Разумеется, все это вовсе не значило, что, как пишут историки в Элисте, «таким образом, было восстановлено Калмыцкое ханство». Не бывает ханств без ханов. То есть бывает, но в данном случае наследным ханом становился сам Государь, а тайша Чучёй только его «глазами и устами», – и все-таки это была автономия. Самая настоящая и даже широкая. Не такая, как раньше, на уровне Дона или Кубани, потому что приставов никто не отменял, но все-таки вполне реальная, убедительная и подтвержденная наследовавшим убиенным батюшкою Александром. Как сообщил 13 июля 1802 года чуулгану Никита Страхов, главный пристав края, «Чучею Тайши Тундутову дарованы права и обязанности высокопочтенного наместника, которому вручена вся исполнительская власть, вменена обязанность заботиться о нуждах народных и каждого калмыка, следить за поведением обще всех и каждого человека, чтобы никто из зайсангов не выходил из должного повиновения, определять, сколько с каждого улуса поставить должно калмыцкого войска на службу Его императорскому величеству… Надлежит Ему… не приступить ни к каким насильственным законам ни для содержания своего довольствия… довольствоваться доходом с родового своего улуса».

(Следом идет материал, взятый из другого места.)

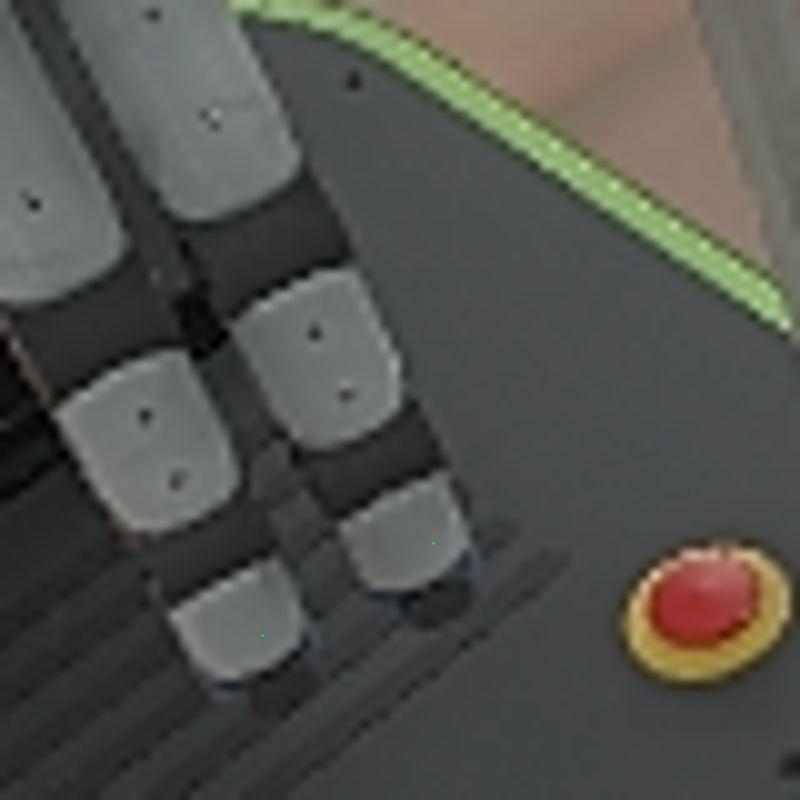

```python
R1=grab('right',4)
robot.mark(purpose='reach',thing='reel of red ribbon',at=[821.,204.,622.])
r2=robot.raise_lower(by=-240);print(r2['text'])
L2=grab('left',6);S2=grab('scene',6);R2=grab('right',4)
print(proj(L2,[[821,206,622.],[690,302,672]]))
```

То есть никакого авторитаризма, все как раньше. Взамен требовалось только «проявлять уважение достоинства и власти его». Плюс «оставить ипредать вечному забвению» все прежние жалобы и ссоры, содействовать укреплению «миролюбия и дружества», а между народом «братской друг к другу любви», лам же просили всего лишь «не мешаться в светские обстоятельства, яко дело не только им неприличное, но и предосудительное». В общем, Петербург, «милостиво благоволя», выражал надежду, что «пребудут они верными Его императорского величества подданными, тщательными исполнителями Его воли и послушными законам Всероссийской империи».
Хотели как лучше
Казалось бы, жизнь удалась. Ан нет. Скандалы продолжались и даже вышли на качественно новый уровень, теперь уже с прицелом на беднягу Чучёя, которому, казалось бы, за его подвиг следовало ноги мыть и воду пить. Что бы там ни указывал Петербург, тайши и нойоны категорически отказывались признать выше себя какого-то выскочку из мелкого улуса и даже, такой кошмар, не потомка Хо-Урлюка. В результате указания наместника, оказавшегося, – даром, что по воле случая, – и рачительным, и хозяйственным, и в разных делах сведущим, попросту игнорировались чуть ли не с самого начала, а некоторые «владельцы» посмели даже ослушаться приказа главного пристава, не приехав на чуулган. Так что ничего у бедолаги не получалось: по всем, даже самым мелким поводам Чучёю приходилось взывать к приставам, и хотя те, конечно, вмешивались, авторитету «национальной власти» такая политика ни разу не способствовала, да и самому баловню удачи здоровья не добавляла. Вот он и умер, – как писалось, от «грустных огорчений», – 23 мая 1803 года, фактически побыв главой автономии около двух с половиной лет, а формально и того меньше, а завещание его с просьбою передать пост сыну Петербург по рекомендации Астрахани, где ситуацию понимали, не утвердил, в утешение одарив семью покойного княжеским титулом и парой имений.